Кстати, там же, в конце «книжки», на специальной странице, будет и единственная запись-благодарность «за добросовестное отношение к своим обязанностям и активное участие в общественной жизни» за подписью Качкурина, начальника лагеря.
     Надо признать, что его самого я так и не могу себе представить —он только изредка появлялся на людях во время торжественных линеек. А где он был и чем занимался остальное время — тайна сия мне неизвестна. Да, собственно, во вмешательстве его, как видно, и не было особой необходимости.
Но за благодарность «с занесением» я ему признателен.

     А потом я вернулся в Тбилиси, взял справку из института, прописался, стал на военный учет.
     Первого сентября пошел в институт, познакомился с новыми однокурсниками. Второго сентября в группу пришла девушка Нина, и начался уже совсем другой период моей сперва студенческой, а потом и нашей с ней семейной жизни.

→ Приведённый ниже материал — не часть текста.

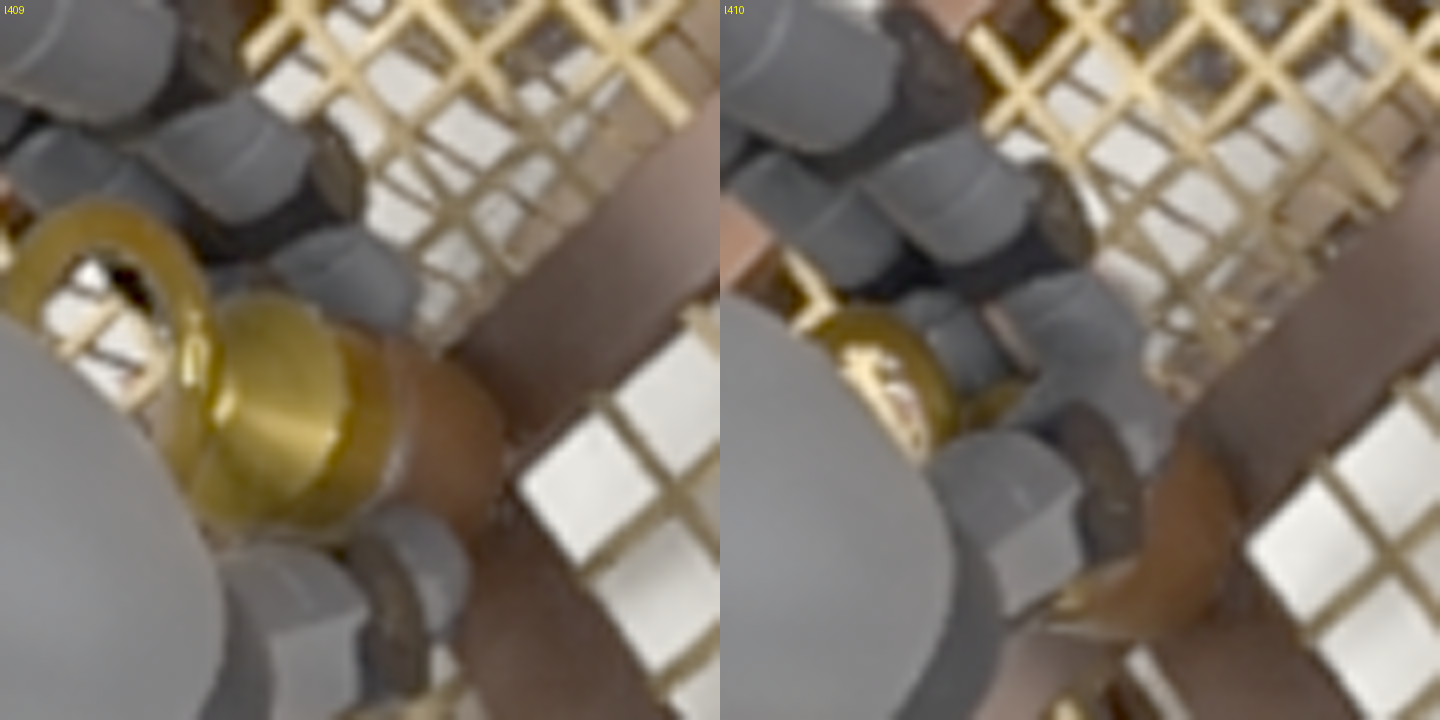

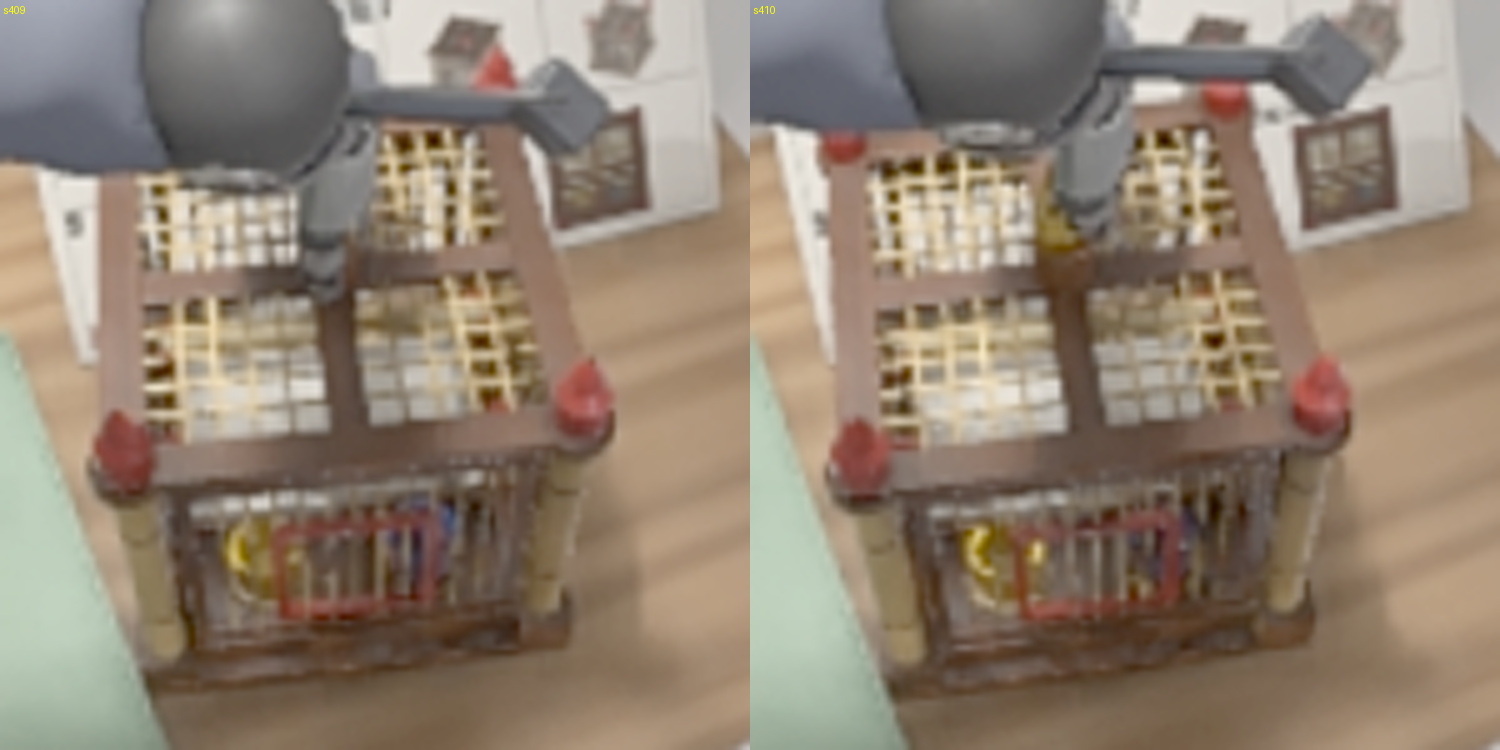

     Пройдут годы и летом 1976 года, мы, уже вместе с детьми, опять попадем сперва в пансионат, граничащий с «моим» пионерским лагерем, а со следующего года, уже Нина начнет работать там врачом и лагерь станет уже «их» местом, где они проведут четыре летних сезона. И сейчас, через сорок лет, тепло вспоминая те годы, мои, уже взрослые дети, у которых растут уже свои дети, иногда вместе поют лагерный гимн:
Лагерь «Володя Дубинин»
около моря стоит…
      И я им подпеваю, потому что пел его еще в то время, когда сам был пионером (а было это лет 60 тому назад!)